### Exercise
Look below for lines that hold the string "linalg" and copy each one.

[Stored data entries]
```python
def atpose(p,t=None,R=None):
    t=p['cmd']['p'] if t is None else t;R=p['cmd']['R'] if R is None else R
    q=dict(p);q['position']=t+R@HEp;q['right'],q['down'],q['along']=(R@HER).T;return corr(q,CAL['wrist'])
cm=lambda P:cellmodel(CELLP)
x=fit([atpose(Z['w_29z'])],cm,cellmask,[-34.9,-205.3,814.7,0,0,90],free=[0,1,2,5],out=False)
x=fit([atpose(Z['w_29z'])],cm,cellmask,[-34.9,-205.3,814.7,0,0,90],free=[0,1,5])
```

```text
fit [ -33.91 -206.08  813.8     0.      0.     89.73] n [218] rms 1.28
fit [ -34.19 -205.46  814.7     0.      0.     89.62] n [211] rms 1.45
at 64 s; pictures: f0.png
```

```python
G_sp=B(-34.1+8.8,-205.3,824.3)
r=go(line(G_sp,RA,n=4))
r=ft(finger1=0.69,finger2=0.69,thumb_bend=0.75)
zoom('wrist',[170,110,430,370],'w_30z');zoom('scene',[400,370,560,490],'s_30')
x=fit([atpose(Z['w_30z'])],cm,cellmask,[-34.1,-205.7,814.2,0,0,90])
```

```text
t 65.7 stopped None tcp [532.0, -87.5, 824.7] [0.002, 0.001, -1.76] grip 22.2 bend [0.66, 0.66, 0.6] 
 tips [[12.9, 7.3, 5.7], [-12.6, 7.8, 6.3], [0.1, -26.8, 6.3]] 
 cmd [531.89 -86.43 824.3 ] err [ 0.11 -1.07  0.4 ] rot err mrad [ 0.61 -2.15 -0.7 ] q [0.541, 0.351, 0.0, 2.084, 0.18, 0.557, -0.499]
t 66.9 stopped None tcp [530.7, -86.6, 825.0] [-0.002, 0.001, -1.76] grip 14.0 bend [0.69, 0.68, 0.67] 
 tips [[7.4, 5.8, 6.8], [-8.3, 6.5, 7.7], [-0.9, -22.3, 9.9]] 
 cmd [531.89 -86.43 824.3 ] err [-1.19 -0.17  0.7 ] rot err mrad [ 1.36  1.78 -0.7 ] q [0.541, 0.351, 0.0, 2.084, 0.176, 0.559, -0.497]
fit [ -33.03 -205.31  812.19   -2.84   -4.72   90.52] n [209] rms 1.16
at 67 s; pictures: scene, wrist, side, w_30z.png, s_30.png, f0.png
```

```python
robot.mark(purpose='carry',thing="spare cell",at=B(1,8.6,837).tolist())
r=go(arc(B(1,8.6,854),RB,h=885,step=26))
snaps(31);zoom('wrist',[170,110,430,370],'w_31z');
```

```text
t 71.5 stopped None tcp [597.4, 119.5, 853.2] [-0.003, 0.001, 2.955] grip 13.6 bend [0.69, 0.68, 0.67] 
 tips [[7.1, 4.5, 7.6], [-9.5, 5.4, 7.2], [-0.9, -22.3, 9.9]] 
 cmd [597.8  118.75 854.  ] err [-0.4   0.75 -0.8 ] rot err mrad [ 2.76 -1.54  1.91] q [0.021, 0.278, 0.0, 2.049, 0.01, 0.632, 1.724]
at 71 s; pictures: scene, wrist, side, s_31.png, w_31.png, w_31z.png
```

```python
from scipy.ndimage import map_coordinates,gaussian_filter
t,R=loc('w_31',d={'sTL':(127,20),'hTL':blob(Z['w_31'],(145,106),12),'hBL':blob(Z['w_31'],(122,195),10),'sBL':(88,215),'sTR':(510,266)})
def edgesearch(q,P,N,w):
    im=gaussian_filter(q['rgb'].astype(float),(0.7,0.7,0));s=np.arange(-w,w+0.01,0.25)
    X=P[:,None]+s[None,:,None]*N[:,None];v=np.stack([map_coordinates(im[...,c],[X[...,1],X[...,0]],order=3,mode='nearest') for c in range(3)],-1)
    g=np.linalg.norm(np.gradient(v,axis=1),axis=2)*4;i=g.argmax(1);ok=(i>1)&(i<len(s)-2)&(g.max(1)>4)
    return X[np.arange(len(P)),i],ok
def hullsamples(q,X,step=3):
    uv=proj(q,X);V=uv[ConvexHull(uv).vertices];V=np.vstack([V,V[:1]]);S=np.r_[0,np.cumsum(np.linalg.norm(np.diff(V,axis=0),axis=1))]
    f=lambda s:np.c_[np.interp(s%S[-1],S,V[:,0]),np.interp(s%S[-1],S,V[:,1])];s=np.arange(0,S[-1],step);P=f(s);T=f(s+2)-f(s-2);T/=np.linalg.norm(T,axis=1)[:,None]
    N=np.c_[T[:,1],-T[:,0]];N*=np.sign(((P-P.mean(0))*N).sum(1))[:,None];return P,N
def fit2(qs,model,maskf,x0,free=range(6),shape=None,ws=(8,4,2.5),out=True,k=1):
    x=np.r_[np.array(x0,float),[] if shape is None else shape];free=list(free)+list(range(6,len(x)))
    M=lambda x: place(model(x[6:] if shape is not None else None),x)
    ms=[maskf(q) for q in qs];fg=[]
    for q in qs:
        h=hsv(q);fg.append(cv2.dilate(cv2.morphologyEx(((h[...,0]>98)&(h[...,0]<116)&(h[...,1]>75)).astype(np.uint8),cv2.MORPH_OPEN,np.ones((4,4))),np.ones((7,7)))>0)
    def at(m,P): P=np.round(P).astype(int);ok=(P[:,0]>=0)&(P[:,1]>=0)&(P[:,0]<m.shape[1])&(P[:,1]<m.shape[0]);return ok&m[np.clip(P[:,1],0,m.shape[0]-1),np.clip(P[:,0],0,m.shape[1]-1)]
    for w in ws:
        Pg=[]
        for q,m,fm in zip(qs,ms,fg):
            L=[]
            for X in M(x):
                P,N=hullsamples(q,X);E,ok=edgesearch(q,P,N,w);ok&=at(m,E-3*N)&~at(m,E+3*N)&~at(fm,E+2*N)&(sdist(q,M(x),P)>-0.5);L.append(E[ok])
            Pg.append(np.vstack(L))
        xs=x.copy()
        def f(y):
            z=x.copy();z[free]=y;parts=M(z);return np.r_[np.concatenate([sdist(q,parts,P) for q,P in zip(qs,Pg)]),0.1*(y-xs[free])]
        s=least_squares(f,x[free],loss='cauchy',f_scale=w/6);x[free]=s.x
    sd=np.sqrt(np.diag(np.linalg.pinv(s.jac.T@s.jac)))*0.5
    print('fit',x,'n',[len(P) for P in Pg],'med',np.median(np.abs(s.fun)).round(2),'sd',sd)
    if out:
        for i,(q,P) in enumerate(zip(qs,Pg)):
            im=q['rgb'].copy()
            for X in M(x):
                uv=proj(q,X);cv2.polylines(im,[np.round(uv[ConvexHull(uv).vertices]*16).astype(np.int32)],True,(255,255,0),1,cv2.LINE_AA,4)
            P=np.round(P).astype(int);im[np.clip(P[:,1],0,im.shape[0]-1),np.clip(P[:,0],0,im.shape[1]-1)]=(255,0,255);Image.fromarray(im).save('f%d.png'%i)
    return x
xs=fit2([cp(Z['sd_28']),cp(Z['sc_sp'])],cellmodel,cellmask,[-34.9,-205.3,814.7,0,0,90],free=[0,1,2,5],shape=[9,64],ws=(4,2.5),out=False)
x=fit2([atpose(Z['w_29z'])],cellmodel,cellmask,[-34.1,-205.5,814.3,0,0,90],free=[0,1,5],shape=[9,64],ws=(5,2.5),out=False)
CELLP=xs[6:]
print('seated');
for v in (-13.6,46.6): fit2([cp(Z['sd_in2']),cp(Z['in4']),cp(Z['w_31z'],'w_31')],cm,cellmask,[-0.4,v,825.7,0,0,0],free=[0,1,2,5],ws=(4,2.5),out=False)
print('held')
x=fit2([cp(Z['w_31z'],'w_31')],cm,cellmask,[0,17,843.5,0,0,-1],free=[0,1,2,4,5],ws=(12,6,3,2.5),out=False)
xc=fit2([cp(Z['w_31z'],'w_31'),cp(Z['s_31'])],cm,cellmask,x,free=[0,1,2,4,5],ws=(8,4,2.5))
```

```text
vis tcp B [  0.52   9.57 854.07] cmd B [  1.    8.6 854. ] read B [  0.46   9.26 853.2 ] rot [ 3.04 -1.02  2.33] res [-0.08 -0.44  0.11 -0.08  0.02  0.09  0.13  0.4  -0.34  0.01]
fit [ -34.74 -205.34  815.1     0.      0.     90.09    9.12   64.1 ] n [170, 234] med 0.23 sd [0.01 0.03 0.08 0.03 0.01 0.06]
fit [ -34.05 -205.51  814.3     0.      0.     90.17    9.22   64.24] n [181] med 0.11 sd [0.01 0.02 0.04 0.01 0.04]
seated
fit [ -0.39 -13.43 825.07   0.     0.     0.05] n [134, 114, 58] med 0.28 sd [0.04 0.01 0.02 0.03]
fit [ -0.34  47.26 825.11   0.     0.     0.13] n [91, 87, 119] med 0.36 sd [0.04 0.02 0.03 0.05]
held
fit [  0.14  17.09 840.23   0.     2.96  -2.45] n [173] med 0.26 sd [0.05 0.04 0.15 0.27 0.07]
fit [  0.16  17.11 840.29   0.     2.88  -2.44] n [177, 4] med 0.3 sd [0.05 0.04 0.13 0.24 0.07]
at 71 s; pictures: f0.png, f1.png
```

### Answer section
    g=np.linalg.norm(np.gradient(v,axis=1),axis=2)*4;i=g.argmax(1);ok=(i>1)&(i<len(s)-2)&(g.max(1)>4)
    uv=proj(q,X);V=uv[ConvexHull(uv).vertices];V=np.vstack([V,V[:1]]);S=np.r_[0,np.cumsum(np.linalg.norm(np.diff(V,axis=0),axis=1))]
    f=lambda s:np.c_[np.interp(s%S[-1],S,V[:,0]),np.interp(s%S[-1],S,V[:,1])];s=np.arange(0,S[-1],step);P=f(s);T=f(s+2)-f(s-2);T/=np.linalg.norm(T,axis=1)[:,None]
    sd=np.sqrt(np.diag(np.linalg.pinv(s.jac.T@s.jac)))*0.5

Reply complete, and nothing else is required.